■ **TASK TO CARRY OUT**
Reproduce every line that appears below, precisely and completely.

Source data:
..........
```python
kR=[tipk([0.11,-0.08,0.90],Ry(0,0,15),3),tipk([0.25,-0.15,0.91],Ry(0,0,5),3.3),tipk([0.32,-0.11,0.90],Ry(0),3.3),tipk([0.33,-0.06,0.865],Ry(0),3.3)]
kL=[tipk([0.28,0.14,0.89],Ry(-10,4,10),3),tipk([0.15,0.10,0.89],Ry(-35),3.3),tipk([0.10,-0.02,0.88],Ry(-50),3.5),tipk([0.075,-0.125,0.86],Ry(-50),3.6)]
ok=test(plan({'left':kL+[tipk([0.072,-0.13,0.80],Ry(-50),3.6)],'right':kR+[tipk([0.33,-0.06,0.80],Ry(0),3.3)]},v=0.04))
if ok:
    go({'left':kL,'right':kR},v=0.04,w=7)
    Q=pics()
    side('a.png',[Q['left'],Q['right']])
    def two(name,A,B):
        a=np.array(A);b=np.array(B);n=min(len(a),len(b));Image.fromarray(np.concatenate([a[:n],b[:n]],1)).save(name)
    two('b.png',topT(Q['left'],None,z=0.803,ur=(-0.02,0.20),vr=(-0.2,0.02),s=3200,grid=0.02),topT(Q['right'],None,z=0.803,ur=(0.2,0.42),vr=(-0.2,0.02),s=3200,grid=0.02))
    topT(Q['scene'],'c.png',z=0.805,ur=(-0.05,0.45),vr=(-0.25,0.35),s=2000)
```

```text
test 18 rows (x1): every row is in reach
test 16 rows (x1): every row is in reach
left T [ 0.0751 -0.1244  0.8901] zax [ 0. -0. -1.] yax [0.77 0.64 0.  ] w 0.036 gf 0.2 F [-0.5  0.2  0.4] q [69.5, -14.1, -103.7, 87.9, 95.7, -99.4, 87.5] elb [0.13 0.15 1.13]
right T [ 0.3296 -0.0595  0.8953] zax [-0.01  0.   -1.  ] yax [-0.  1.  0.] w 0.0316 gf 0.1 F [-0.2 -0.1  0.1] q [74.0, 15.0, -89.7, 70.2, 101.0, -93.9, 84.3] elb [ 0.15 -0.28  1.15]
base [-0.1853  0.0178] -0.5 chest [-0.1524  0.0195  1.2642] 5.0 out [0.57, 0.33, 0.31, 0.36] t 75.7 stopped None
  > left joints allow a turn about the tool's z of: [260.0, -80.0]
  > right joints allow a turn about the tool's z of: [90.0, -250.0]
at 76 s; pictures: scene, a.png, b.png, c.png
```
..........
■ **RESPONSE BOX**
```python
kR=[tipk([0.11,-0.08,0.90],Ry(0,0,15),3),tipk([0.25,-0.15,0.91],Ry(0,0,5),3.3),tipk([0.32,-0.11,0.90],Ry(0),3.3),tipk([0.33,-0.06,0.865],Ry(0),3.3)]
kL=[tipk([0.28,0.14,0.89],Ry(-10,4,10),3),tipk([0.15,0.10,0.89],Ry(-35),3.3),tipk([0.10,-0.02,0.88],Ry(-50),3.5),tipk([0.075,-0.125,0.86],Ry(-50),3.6)]
ok=test(plan({'left':kL+[tipk([0.072,-0.13,0.80],Ry(-50),3.6)],'right':kR+[tipk([0.33,-0.06,0.80],Ry(0),3.3)]},v=0.04))
if ok:
    go({'left':kL,'right':kR},v=0.04,w=7)
    Q=pics()
    side('a.png',[Q['left'],Q['right']])
    def two(name,A,B):
        a=np.array(A);b=np.array(B);n=min(len(a),len(b));Image.fromarray(np.concatenate([a[:n],b[:n]],1)).save(name)
    two('b.png',topT(Q['left'],None,z=0.803,ur=(-0.02,0.20),vr=(-0.2,0.02),s=3200,grid=0.02),topT(Q['right'],None,z=0.803,ur=(0.2,0.42),vr=(-0.2,0.02),s=3200,grid=0.02))
    topT(Q['scene'],'c.png',z=0.805,ur=(-0.05,0.45),vr=(-0.25,0.35),s=2000)
```

```text
test 18 rows (x1): every row is in reach
test 16 rows (x1): every row is in reach
left T [ 0.0751 -0.1244  0.8901] zax [ 0. -0. -1.] yax [0.77 0.64 0.  ] w 0.036 gf 0.2 F [-0.5  0.2  0.4] q [69.5, -14.1, -103.7, 87.9, 95.7, -99.4, 87.5] elb [0.13 0.15 1.13]
right T [ 0.3296 -0.0595  0.8953] zax [-0.01  0.   -1.  ] yax [-0.  1.  0.] w 0.0316 gf 0.1 F [-0.2 -0.1  0.1] q [74.0, 15.0, -89.7, 70.2, 101.0, -93.9, 84.3] elb [ 0.15 -0.28  1.15]
base [-0.1853  0.0178] -0.5 chest [-0.1524  0.0195  1.2642] 5.0 out [0.57, 0.33, 0.31, 0.36] t 75.7 stopped None
  > left joints allow a turn about the tool's z of: [260.0, -80.0]
  > right joints allow a turn about the tool's z of: [90.0, -250.0]
at 76 s; pictures: scene, a.png, b.png, c.png
```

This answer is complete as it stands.